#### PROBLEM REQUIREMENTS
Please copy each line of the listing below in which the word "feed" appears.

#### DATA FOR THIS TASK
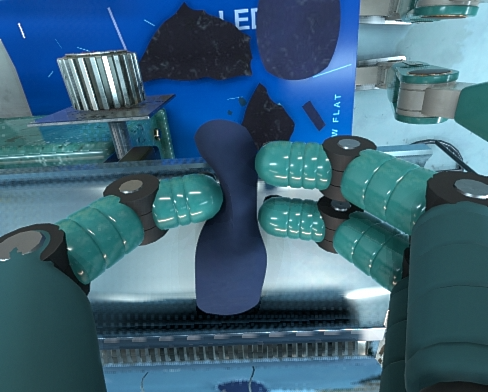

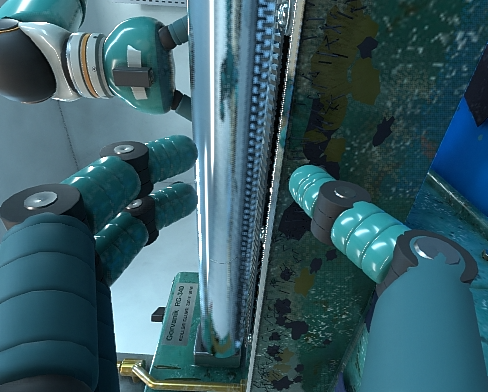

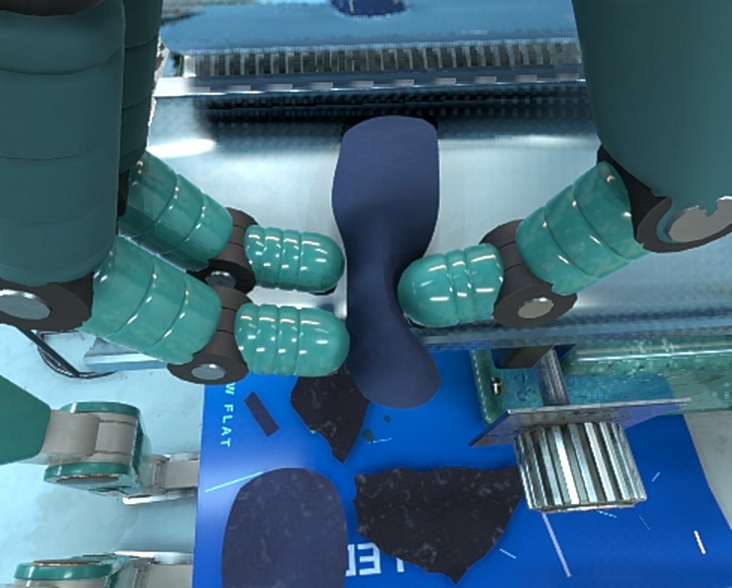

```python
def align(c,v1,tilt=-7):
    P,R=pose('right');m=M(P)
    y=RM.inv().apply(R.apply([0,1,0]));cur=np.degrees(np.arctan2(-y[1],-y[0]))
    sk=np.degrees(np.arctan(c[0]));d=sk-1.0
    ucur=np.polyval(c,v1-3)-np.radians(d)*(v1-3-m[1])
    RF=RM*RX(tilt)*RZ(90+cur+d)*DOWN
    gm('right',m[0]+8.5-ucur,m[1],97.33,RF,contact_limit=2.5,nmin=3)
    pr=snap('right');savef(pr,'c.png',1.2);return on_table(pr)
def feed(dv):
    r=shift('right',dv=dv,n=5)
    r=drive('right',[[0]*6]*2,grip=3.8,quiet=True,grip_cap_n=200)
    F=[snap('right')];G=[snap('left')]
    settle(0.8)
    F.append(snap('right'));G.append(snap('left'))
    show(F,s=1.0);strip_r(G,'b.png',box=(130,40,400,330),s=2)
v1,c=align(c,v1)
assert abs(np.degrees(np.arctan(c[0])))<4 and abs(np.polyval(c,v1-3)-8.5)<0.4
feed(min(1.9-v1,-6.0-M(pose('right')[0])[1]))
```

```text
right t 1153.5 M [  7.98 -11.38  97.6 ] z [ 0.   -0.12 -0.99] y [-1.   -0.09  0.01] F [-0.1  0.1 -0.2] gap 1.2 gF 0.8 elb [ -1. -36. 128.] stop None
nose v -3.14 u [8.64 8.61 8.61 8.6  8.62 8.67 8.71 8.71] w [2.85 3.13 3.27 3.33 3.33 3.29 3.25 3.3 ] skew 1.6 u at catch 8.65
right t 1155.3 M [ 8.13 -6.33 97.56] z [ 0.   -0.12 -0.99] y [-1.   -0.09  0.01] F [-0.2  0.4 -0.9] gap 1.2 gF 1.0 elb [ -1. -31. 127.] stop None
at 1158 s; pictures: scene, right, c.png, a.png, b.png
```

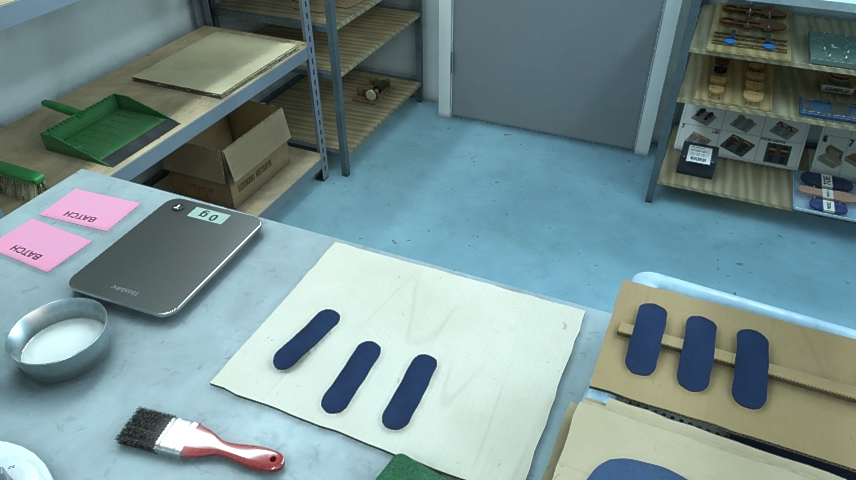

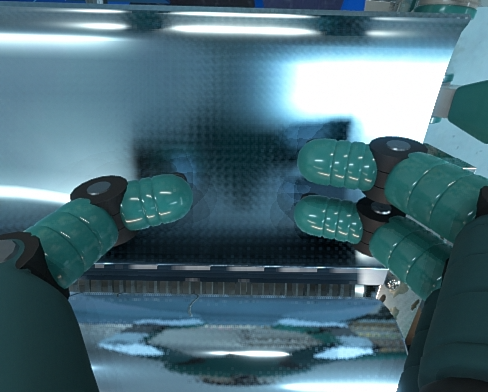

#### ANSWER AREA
def feed(dv):
feed(min(1.9-v1,-6.0-M(pose('right')[0])[1]))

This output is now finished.